José Ramón Madurga, engenheiro espanhol, foi para a Irlanda em Outubro de 1947, a pedido de São Josemaria, para começar o trabalho do Opus Dei. A Residência Universitária Nullamore em Dartry, Dublin, foi um dos primeiros empreendimentos apostólicos. À inauguração oficial, em 1954, assistiu o Primeiro-Ministro de então, John A. Costello; o líder da Oposição, Eamon de Valera; o Presidente da UCD, Prof. Michael Tierney; o Lord Mayor de Dublin, Alfie Byrne; e o Arcebispo de Dublin, D. John Charles McQuaid.

Seguindo os bons resultados de Nullamore, foram sendo instaladas outras residências de estudantes: Northbrook (Ranelagh), em 1953; Gort Ard (Salthill, Galway), em 1958, e Ely (Hume Street, Dublin) em 1959.

Nesse mesmo ano, São Josemaria – que os membros do Opus Dei e muitas outras pessoas tratavam por Padre – foi passar alguns dias à Irlanda. Animou os que tinham entrado para o Opus Dei e os que participavam das suas atividades de formação, e incentivava também o desenvolvimento de novos empreendimentos apostólicos.

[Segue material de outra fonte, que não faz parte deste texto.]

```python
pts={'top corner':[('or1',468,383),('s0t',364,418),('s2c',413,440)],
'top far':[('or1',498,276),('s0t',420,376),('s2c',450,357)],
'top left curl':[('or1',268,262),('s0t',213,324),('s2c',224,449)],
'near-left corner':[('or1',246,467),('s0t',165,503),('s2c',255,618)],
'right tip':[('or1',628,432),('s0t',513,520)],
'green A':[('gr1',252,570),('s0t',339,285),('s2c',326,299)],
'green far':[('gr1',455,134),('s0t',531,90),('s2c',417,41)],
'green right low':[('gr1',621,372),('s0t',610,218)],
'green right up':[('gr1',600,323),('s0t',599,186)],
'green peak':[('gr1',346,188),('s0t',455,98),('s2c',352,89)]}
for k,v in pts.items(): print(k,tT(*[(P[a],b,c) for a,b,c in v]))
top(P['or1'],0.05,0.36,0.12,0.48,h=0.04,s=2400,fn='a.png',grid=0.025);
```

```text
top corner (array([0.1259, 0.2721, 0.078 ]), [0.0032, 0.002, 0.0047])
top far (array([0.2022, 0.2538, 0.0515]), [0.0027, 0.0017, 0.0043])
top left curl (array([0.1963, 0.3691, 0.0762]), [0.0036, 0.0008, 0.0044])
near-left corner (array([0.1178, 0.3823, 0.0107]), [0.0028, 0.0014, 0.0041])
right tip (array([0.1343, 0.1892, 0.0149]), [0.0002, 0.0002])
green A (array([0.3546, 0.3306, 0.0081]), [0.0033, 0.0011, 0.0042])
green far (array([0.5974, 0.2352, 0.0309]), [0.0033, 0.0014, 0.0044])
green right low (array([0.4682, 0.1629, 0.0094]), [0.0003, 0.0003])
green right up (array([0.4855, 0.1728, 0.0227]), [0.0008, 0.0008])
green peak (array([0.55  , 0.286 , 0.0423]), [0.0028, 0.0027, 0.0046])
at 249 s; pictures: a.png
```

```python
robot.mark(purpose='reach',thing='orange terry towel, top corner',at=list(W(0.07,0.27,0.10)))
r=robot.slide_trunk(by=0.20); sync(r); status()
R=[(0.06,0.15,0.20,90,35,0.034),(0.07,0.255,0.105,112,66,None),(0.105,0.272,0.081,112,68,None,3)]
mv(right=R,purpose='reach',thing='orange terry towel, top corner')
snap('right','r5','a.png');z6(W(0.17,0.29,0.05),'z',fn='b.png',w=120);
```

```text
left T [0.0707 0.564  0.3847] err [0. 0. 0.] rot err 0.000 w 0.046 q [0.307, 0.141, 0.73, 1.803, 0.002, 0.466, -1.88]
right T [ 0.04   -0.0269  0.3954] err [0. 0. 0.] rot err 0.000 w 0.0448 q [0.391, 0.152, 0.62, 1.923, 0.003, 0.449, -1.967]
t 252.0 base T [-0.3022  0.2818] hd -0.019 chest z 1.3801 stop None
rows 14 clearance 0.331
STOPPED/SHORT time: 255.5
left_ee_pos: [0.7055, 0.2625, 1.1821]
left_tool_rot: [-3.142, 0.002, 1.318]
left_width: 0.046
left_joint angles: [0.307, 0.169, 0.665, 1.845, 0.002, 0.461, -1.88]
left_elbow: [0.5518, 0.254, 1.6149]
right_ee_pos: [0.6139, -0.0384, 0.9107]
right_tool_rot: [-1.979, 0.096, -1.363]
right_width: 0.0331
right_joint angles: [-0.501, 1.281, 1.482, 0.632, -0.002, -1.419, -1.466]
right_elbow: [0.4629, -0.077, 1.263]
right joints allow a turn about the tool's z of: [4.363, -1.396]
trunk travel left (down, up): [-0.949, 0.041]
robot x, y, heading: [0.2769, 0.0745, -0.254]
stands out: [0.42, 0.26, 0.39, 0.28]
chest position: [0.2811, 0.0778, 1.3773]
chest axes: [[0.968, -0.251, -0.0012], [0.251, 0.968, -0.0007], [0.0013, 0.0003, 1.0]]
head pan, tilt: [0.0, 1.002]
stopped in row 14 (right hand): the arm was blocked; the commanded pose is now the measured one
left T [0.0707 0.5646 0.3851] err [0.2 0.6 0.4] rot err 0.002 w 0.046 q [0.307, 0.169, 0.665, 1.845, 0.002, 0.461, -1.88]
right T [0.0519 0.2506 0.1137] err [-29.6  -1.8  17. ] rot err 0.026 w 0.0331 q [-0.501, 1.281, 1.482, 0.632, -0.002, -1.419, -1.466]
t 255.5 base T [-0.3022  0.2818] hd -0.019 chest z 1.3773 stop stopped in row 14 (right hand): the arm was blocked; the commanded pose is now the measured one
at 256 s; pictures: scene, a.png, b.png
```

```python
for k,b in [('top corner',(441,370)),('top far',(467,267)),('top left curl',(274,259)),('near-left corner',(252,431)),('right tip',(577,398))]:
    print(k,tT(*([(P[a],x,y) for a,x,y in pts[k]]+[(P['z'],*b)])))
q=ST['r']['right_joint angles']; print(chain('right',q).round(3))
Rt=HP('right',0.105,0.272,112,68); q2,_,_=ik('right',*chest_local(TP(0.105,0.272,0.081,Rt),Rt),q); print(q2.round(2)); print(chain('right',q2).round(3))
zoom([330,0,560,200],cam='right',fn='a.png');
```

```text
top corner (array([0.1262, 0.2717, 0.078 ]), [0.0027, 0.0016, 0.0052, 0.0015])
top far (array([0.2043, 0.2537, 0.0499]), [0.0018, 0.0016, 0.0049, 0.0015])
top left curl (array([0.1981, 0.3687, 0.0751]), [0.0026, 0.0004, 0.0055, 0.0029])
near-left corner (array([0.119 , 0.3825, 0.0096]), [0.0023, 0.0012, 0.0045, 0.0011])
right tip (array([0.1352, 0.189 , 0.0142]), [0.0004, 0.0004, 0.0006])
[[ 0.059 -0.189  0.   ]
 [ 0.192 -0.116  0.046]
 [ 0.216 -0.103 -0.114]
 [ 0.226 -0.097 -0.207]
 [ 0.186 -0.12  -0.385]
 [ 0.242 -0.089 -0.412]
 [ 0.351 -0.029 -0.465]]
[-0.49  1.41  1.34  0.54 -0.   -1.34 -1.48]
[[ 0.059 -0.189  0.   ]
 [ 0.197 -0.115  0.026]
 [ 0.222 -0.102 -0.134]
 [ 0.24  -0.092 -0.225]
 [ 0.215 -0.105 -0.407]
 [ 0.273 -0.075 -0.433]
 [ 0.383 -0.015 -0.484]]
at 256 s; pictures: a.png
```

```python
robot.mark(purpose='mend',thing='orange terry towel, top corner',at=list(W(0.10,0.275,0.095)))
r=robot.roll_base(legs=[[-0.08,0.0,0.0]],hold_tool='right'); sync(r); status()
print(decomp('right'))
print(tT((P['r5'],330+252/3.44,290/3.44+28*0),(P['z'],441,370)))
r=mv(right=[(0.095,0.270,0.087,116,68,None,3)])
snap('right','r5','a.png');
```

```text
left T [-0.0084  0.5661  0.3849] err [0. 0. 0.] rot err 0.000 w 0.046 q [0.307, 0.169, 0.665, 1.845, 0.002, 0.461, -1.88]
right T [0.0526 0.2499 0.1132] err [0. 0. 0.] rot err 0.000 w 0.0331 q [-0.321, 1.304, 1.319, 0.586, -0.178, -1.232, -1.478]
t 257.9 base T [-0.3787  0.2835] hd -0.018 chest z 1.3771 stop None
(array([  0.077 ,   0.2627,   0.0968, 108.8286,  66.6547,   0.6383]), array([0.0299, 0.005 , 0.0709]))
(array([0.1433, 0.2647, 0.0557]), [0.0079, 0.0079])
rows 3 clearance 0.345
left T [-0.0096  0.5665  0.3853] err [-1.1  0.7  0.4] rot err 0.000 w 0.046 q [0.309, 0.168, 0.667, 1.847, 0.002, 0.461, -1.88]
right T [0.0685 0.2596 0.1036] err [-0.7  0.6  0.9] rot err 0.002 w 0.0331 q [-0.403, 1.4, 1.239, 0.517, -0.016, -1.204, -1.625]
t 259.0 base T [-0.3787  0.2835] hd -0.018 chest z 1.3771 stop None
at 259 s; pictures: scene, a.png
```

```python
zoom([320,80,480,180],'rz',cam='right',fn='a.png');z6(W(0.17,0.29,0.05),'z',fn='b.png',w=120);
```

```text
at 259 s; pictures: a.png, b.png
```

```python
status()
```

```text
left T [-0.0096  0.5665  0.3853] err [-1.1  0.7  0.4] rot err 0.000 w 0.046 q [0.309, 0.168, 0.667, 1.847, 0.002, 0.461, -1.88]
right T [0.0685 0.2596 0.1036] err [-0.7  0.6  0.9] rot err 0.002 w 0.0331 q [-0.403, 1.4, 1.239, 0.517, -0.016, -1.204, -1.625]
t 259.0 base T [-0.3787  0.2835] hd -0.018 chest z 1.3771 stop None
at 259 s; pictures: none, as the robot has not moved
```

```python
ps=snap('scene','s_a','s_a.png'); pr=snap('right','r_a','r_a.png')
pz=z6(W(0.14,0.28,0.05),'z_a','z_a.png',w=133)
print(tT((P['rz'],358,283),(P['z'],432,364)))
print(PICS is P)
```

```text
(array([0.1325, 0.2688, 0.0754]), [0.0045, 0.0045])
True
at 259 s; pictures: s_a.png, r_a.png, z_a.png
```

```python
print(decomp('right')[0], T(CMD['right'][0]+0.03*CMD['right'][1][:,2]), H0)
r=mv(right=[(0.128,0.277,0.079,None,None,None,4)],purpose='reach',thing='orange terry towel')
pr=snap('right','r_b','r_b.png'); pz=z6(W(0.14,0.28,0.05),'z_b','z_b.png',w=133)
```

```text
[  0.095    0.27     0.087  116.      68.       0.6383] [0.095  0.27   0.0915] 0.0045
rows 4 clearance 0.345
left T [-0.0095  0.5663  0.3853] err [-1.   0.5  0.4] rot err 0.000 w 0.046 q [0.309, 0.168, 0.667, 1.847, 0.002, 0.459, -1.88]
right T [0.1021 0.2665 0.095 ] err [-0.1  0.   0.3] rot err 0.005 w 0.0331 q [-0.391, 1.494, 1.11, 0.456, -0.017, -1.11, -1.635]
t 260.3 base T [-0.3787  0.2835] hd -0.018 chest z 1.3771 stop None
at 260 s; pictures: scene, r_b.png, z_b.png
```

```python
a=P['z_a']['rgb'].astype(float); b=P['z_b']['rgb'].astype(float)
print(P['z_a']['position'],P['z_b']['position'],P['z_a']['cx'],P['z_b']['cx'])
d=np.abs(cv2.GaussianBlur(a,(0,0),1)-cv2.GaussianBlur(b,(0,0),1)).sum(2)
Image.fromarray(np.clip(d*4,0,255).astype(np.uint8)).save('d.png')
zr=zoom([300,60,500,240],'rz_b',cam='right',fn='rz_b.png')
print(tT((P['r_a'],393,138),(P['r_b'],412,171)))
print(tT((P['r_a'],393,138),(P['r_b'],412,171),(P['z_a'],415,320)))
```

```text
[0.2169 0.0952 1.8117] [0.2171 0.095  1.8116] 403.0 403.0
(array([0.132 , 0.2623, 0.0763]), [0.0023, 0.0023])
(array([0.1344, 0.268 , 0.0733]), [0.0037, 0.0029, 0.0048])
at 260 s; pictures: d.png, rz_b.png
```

Outras residências foram instaladas após a sua visita: Glenard (Clonskeagh, Dublin) em 1962; Ros Geal (University Road, Galway) em 1972; Cleraun (Mount Merrion, Dublin) em 1982; e Castleville (Castletroy, Limerick) em 1985. Também surgiram diversos clubes juvenis, tais como Nullamore e Glenbeag, em Milltown, Dublin e the Anchor Youth Club em Artane, Dublin, e ainda centros de formação em hospitalidade e educação como o Lismullin Hospitality Services Centre (Navan, Co. Meath).

Sábado, 15 de Agosto

São Josemaria chegou ao aeroporto de Dublin por volta das 20h de Sábado, Festa da Assunção de Nossa Senhora. Esta seria a sua primeira e única visita à Irlanda. Vinha de Londres, onde tinha passado o Verão. Mais tarde comentou que não foi por acaso que tinha chegado à Irlanda numa das festas mais importantes do ano.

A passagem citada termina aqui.